The core of our inquiry must reach 'the question of reasonableness of the choice made by the trial court.’ Vaughn v. State, 962 P.2d 149, 151 (Wyo. 1998). 'Judicial discretion is a composite of many things, among which are conclusions drawn from objective criteria; it means a sound judgment exercised with regard to what is right under the circumstances and without doing so arbitrarily or capriciously.’ Id. (quoting Byerly v. Madsen, 41 Wash. App. 495, 704 P.2d 1236, 1238 (1985)); Basolo [v. Basolo], 907 P.2d [348] at 353 [Wyo. 1995]. We must ask ourselves whether the district court could reasonably conclude as it did and whether any facet of its ruling was arbitrary or capricious.

Young v. HAC, LLC, 2001 WY 50, ¶ 6, 24 P.3d 1142, 1144 (Wyo. 2001) (quoting Carlton v. Carlton, 997 P.2d 1028, 1031 (Wyo. 2000)).

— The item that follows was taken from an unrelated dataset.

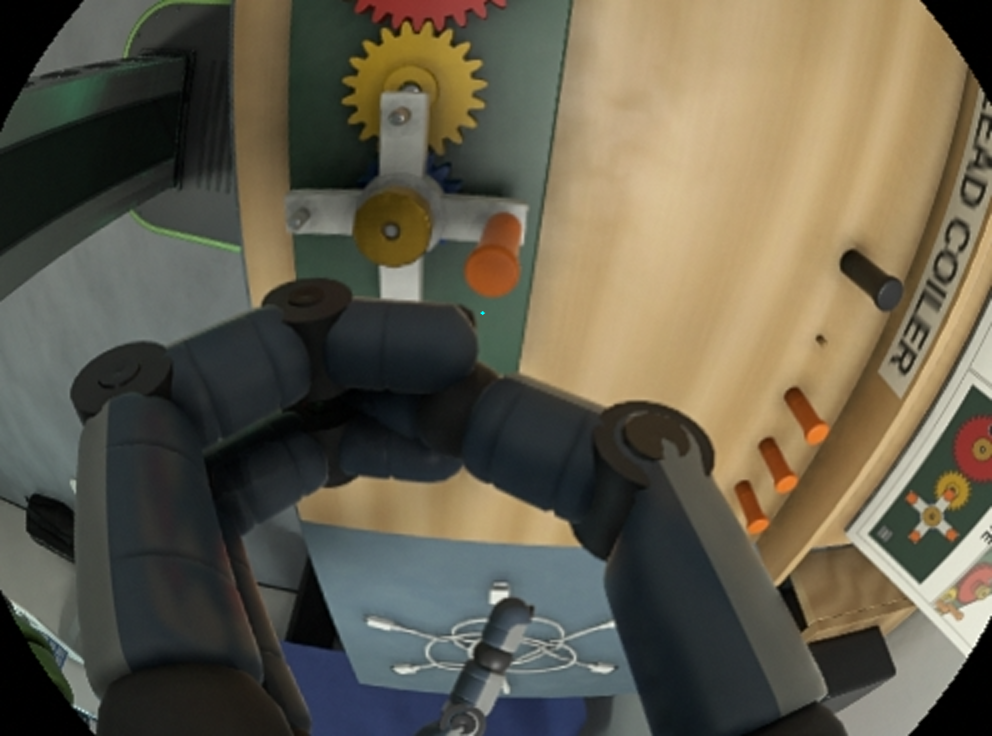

Pauley, ¶ 7, 92 P.3d at 822.

[¶29] In making its decision regarding which verdict form was most appropriate, the district court heard argument from all parties and considered the evidence presented during trial. The court noted that the evidence presented by all parties indicated that all parties were “interested in keeping the children together if possible.” This conclusion was supported by the testimony at trial that both parents wanted all the children to be placed together. The district court reasoned that there was no specific evidence presented at trial that would justify treating one child differently from the others with regard to termination of Mother’s parental rights. We agree. Although the jury heard testimony about each of the children, much of the evidence regarding Mother's fitness related to factors that would affect all children in the household, including Mother’s ability to financially support the children, provide a safe environment for the children, identify when a child is experiencing mental distress or behaving inappropriately and communicating those issues to the child’s therapist, follow through with the children’s education, and provide appropriate supervision. Each of the four neglect petitions filed in juvenile court resulted in removal of all of the children from the home and all the children being placed in foster care. The court was clearly concerned about the confusion that may be caused by Mother’s verdict form given the nature of the evidence presented during trial.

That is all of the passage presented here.